Rachel hoped it wouldn’t come to that; the last one had only just healed. “I am having fun,” she said, and smiled. It wasn’t a very convincing smile, but it showed sufficient compliance for Ted to uncurl the fist that had unconsciously formed at his side. His hands spent a lot of their time balled.

He looked around. Before them spread the carnival, a whirling chaos of sound and light and smells that promised so much. Calliope, neon, and the scent of fresh popcorn created a new world: a place of wonders and excitement and fun. Yes, its true function was to tempt to contentiousness, to blasphemy, argumentation, and murder, but you could also win coconuts.

Ted regarded it all with the sour expression of a man who expects disappointment, and usually deals with it by putting the source in the hospital. He held out his hand towards Rachel, and she took it quickly, allowing herself to be drawn through the gates and onto the fairground proper. As they walked through, they passed the farmer on whose land the carnival was set up.

He stood, thumbs hooked into his waistcoat pockets, looking very pleased with himself, smiling and nodding at everybody who paused at the gate to buy tickets as if he owned the carnival, too. In truth, he was keeping a headcount, partially to make sure that he wasn’t cheated out of his rent, but mainly for the sheer pleasure of running the steadily increasing number through some simple mental arithmetic and revelling in the hefty sum that popped out starboard of the equals sign. He would doubtless have been less happy if he had known what was waiting for him in the shrouded future, at a time shortly after he left his deathbed. If he’d been under the impression that the Ministry of Agriculture was addicted to unnecessary paperwork, first contact with Arthur Trubshaw would set things in perspective.

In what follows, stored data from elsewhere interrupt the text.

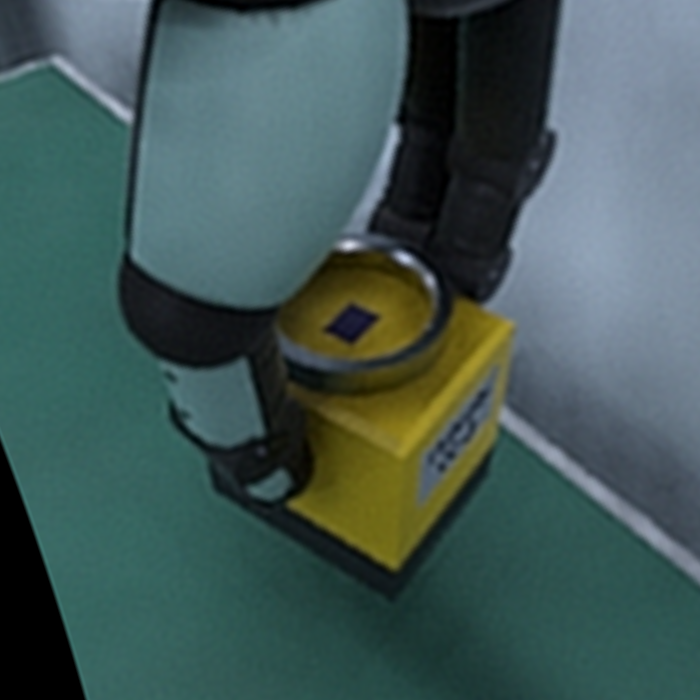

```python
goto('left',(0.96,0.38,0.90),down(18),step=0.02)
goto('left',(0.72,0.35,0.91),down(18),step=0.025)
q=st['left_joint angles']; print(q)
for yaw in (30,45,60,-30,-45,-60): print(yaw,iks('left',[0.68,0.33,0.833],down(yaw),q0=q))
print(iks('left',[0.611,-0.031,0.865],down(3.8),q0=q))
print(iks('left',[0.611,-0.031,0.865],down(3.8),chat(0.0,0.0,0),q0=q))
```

In the wide paths that led between attractions, Ted and Rachel walked. Had a curious bystander watched them for a few minutes, he would have observed that it was not immediately obvious why the couple had come at all.

Rachel seemed to be walking through a partial version of a carnival. Most of the time she seemed guarded and anxious, and though occasionally she would suddenly react pleasurably to something that caught her eye, it would quickly fade from her face, driven out by a shadow of conditioned ambiguity. She had long since learned not to have opinions, and if she couldn’t help but have one, she was careful not to express it around Ted. After all, he might disagree. The ambiguity extended to her appearance, a gallant but hopeless attempt to be pretty for Ted, and nondescript for all other men. She simply ended up being a smudge of a woman, in nice but dull clothes, in nice but dull colours. She wore too much make-up — eye-shadow and concealer — that concealed her natural prettiness, and something else, too.

Ted was also a figure of uncertain purpose. He was at a funfair, but he was not having fun. He had a girlfriend, but she was not his friend. He did not walk with her, but instead herded her like a grudging sheepdog, alert for any possible threat to his ownership. He was caught in the conflict between showing her off and the real possibility that some man might actually look. If the curious bystander had continued to watch for a moment too long, he would certainly have found himself with Ted, wide-eyed and mouth-breathing, Sunday-clothed and poorly hair-cut, standing toe-to-toe and demanding to know what the curious bystander found so fascinating about his girlfriend.

They washed between stalls, he fraught with suspicion, she with shifting apprehensions, unaware that they were objects of attention for a curious bystander.